January 31, 2014 | Unregistered CommenterBrandon Shollenberger


I haven't made the data set publicly available at this point. I will after I submit for publication.

To promote engagement with the data in the meantime-- including by people who are doing me the favor of telling me they think I'm using an inappropriate statistical model or otherwise analyzing the data in a manner that doesn't support the inferences I myself am drawing -- I've tried to make things as transparent as I can: by showing the raw data (in toplines for all the survey items; in scatter plots or lowess regression where I've looked at the relationship of different items or analyzed responses for relevant source of variance); by reporting the outputs for the regression models; and by graphically reporting the results where I think the practical significance is not likely to be apparent in regression outputs & the like. Also, as I've indicated, I'm happy to run additional analyses that people propose. Beyond that, how much to discount -- maybe down to no weight at all -- b/c I haven't yet posted the entire data set is a judgment call, and I would certainly respect any one you or anyone else would make.

On Fig 7: here are the residuals. I think they look okay.
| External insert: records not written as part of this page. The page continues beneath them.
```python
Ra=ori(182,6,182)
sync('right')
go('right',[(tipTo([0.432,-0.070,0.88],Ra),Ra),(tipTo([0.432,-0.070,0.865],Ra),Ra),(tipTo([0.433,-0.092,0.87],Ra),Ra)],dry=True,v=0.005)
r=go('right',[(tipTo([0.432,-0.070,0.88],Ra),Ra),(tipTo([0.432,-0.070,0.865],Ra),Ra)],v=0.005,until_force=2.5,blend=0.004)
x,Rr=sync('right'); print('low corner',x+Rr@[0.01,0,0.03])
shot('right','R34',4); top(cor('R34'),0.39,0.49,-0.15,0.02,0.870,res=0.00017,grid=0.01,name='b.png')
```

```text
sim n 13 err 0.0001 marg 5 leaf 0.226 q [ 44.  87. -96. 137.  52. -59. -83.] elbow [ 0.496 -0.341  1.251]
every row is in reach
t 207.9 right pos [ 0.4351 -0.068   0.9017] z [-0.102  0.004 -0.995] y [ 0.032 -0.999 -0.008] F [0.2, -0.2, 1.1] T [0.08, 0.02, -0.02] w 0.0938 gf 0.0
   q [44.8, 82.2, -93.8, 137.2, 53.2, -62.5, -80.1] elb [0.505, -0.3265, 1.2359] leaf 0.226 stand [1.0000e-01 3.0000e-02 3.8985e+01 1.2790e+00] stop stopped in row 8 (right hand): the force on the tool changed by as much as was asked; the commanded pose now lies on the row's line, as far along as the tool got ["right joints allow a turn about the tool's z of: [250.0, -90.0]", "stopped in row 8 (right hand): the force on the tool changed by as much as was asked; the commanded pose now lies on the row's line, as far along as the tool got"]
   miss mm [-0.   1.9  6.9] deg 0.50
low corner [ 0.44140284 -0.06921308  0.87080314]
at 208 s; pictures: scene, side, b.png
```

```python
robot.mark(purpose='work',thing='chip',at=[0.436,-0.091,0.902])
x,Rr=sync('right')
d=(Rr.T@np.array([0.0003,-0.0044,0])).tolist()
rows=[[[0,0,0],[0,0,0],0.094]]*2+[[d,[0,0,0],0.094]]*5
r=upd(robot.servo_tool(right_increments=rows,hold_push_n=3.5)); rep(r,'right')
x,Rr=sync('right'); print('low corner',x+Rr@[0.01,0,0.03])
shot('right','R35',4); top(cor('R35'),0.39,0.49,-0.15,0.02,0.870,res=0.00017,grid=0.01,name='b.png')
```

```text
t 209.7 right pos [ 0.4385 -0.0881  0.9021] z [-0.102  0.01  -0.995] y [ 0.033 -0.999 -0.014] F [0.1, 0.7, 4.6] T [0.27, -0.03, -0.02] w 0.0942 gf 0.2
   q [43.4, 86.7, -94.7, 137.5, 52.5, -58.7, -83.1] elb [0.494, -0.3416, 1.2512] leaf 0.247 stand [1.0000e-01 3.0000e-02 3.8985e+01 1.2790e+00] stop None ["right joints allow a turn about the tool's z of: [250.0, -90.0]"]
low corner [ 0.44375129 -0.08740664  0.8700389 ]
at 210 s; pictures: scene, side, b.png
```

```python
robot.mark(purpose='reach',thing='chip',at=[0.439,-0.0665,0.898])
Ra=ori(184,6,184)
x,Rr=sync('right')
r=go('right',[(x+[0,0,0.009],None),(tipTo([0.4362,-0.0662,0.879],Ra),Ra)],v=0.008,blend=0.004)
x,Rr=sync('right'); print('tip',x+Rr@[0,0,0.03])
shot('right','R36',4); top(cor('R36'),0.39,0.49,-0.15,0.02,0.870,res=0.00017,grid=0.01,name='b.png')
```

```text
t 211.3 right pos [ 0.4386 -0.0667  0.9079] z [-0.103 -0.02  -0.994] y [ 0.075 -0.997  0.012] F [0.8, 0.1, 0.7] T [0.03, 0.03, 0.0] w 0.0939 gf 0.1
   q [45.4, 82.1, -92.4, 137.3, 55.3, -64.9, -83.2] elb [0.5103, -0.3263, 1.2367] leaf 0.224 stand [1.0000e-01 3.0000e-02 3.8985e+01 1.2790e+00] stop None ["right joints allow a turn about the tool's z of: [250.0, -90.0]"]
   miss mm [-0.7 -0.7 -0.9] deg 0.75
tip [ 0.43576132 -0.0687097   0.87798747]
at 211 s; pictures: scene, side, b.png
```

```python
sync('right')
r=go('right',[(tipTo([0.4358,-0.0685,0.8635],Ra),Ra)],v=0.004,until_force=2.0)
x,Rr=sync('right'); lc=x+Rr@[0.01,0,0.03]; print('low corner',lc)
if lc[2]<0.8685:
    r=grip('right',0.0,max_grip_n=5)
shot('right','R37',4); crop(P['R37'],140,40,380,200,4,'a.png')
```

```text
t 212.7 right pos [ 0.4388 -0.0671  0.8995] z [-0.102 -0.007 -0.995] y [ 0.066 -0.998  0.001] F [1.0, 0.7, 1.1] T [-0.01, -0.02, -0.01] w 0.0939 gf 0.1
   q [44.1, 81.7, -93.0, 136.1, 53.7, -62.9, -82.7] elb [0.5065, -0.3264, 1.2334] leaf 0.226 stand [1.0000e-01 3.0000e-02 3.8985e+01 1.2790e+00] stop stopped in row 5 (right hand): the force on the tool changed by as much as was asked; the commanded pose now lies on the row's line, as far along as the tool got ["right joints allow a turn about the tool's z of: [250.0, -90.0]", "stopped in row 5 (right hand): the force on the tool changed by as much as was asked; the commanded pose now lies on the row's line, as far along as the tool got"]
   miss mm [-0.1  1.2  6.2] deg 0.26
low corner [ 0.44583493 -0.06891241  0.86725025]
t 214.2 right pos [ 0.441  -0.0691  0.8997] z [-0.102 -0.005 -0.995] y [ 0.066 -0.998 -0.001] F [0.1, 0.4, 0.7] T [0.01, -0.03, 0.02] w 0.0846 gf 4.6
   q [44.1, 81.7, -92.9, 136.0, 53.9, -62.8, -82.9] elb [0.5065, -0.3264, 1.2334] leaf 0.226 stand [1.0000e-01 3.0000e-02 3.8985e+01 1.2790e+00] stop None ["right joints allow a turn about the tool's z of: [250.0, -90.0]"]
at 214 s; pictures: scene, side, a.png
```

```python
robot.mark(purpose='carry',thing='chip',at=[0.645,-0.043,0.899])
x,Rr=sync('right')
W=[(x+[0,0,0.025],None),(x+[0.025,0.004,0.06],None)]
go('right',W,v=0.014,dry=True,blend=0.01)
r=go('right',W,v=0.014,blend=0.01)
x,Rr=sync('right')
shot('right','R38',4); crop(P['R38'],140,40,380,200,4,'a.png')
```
Agree?

As you know, Fig. 7 is just an illustration of the raw data on the "vaccine risk/benefit" items -- a scatter plot that, as you note, shows a negative correlation so obvious that a bat would have no trouble discerning it, & that I plopped a regression line on just to supply even more information.

I don't regress the items in the PUB_HEALTH scale on one another; that would be ridiculous in my view, since there's every reason to think they are all just measuring the same thing.

What I do want to be confident about is that the items scale appropriately. I report the cronbach's alpha and the factor analysis used to assess unidmensionality (and factor loadings). See anything odd there?

On these "small" correlations -- I do report some just to make the point that they are trivial (one of my own peeves is how often researchers treat the bare statistical significance of a correlation as supporting any sort of practical inference).

If it isn't too much of a bother, I am eager to learn of any other questions or comments that occur to you along these lines (or any others).